Title : Chromoblastomycosis with transformation to invasive squamous cell carcinoma: Oncological complication of a neglected mycosis
Abstract:
A 71-year-old male patient, a farmer, originally from and residing in Petén, presented with a history of a nodular lesion on his left upper extremity, extending into the midarm region, which had begun 31 years prior. The patient was unable to describe how the lesion began or triggered it. He had previously consulted at a tertiary care hospital, where a biopsy was performed and antifungal treatment with fluconazole was initiated, without clinical improvement. Due to the lack of therapeutic response, the patient discontinued treatment and did not continue medical follow-up.

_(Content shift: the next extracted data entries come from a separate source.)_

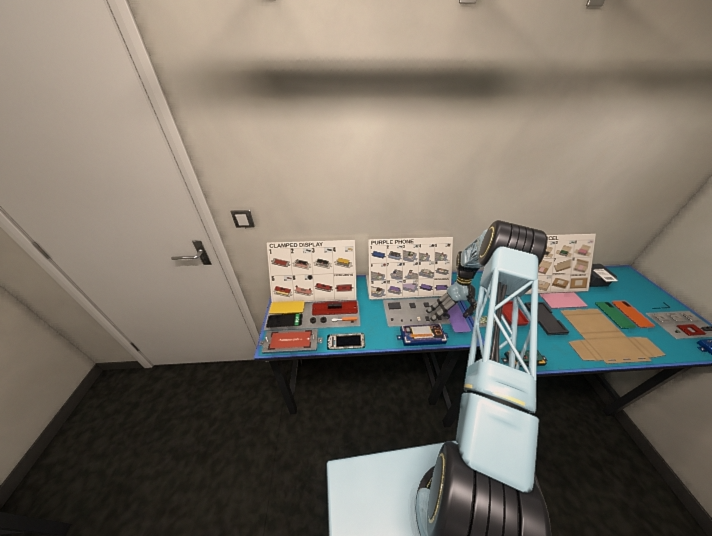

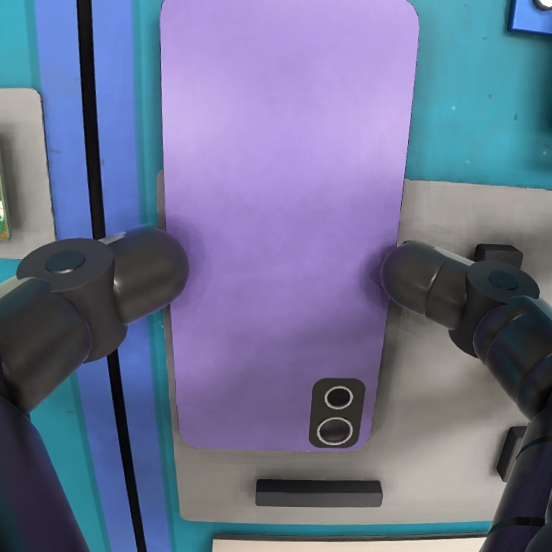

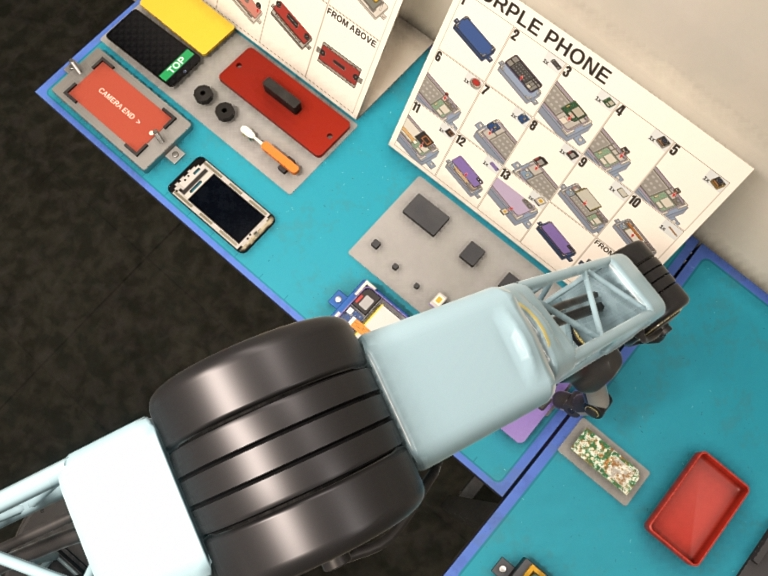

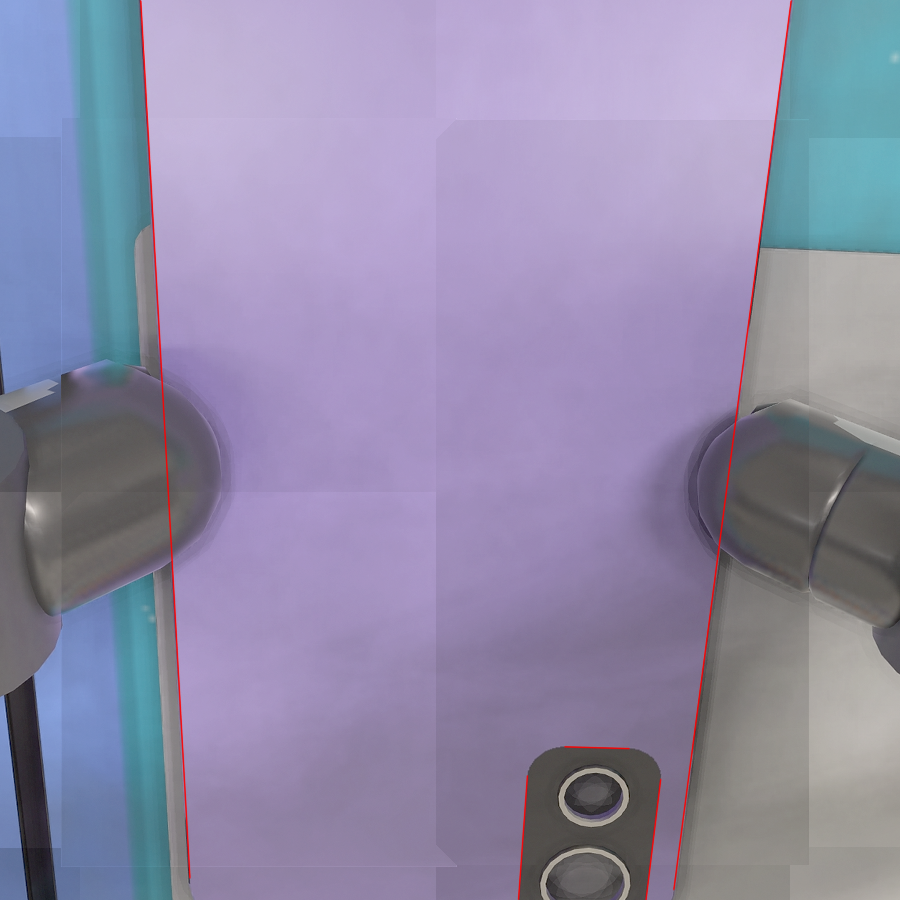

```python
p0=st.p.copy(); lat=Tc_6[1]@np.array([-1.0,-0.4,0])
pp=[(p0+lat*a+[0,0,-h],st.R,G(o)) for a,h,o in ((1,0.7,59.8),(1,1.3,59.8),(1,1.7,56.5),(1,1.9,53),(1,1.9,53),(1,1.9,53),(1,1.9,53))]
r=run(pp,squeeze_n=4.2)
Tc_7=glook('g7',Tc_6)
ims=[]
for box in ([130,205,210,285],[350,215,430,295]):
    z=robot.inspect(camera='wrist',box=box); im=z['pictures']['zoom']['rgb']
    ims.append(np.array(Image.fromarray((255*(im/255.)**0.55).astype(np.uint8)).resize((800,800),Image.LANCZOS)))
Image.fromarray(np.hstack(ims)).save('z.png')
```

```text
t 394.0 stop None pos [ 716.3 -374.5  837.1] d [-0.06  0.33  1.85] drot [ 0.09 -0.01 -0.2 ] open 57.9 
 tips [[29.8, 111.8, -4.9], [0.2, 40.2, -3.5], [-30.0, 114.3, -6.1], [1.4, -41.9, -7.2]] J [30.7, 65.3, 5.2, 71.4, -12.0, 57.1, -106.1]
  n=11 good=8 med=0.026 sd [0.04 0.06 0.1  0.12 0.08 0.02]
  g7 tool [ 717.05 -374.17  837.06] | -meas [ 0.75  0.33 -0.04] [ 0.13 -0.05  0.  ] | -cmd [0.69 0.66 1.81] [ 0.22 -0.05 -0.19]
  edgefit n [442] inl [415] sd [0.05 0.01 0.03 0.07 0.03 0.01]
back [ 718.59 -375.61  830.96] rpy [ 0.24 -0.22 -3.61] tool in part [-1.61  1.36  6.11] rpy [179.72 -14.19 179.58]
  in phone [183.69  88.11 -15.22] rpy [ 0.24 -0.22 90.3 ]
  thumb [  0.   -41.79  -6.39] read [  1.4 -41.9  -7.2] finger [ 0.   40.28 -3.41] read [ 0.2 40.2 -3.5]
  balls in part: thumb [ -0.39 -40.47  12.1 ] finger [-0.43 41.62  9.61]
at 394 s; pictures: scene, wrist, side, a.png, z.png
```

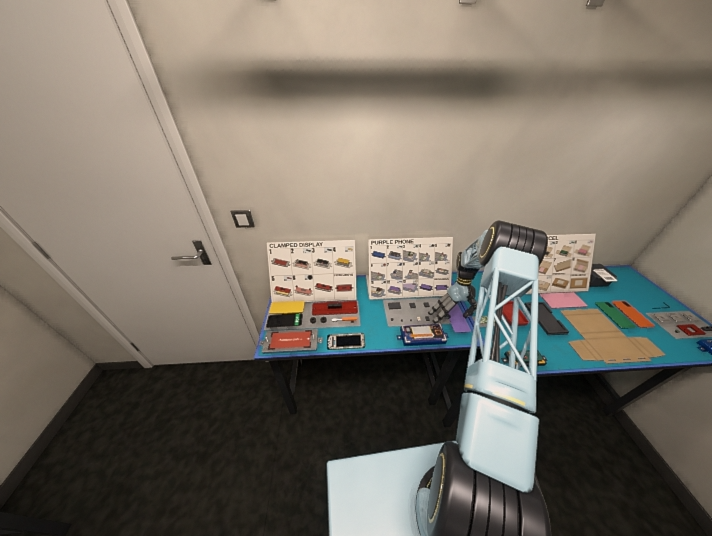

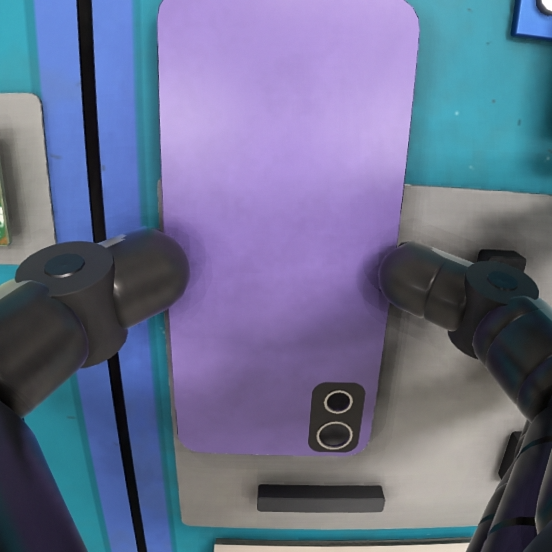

The patient reported progressive growth of the lesion, associated with ulceration, pain, foul odor, and functional limitation of the affected limb, prompting him to seek medical attention. Physical examination revealed a chronic dermatosis localized to the left upper extremity, characterized by multiple erythematous nodules forming verrucous plaques with intense scaling. and an ulcerated exophytic lesion measuring 14 × 11 cm involving more than 180° of the forearm, which presents with fetid, yellowish-green bloody and purulent discharge. The lesions are indurated, with irregular, well-defined borders, on xerotic skin with photodamage. Extensive soft tissue edema extending to the mid-third of the arm is associated with limited extension of the limb and restricted wrist mobility. The ipsilateral axilla is negative.
Skin biopsies were taken for histopathological study. Histological sections of the left upper limb show the formation of keratin pearls and areas of ulceration. Underlying this is a solid neoplasm composed of medium-sized cells with abundant cytoplasm and intercellular bridges; vesicular nuclei, some with prominent nucleoli and others hyperchromatic and pleomorphic. Extensive areas of necrosis and granulation tissue are evident, with perineural and lymphovascular invasion.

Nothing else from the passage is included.